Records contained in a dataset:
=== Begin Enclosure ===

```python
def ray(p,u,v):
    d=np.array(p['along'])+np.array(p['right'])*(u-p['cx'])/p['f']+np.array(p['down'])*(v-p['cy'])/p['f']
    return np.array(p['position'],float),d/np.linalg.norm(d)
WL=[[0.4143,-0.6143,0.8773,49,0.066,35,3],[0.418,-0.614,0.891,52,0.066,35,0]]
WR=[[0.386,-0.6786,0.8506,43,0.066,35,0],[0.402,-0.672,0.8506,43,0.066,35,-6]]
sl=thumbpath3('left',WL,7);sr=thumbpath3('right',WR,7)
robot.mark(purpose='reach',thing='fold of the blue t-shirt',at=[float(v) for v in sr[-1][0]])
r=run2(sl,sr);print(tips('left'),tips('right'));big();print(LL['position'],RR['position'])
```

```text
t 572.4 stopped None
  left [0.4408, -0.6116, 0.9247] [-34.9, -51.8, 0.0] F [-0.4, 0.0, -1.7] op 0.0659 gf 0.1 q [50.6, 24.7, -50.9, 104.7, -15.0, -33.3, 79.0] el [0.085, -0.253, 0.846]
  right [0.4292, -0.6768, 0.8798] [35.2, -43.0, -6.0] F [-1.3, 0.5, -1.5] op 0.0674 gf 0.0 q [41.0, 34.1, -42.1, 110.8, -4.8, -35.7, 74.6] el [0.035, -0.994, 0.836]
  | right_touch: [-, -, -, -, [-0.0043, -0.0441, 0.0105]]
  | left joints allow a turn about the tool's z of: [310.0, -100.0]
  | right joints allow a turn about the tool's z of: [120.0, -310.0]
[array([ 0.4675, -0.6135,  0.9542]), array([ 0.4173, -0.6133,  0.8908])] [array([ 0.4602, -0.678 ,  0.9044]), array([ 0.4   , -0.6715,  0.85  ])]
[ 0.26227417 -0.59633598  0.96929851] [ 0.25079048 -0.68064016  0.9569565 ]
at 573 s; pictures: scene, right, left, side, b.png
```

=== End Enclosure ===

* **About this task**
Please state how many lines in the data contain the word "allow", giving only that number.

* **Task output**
2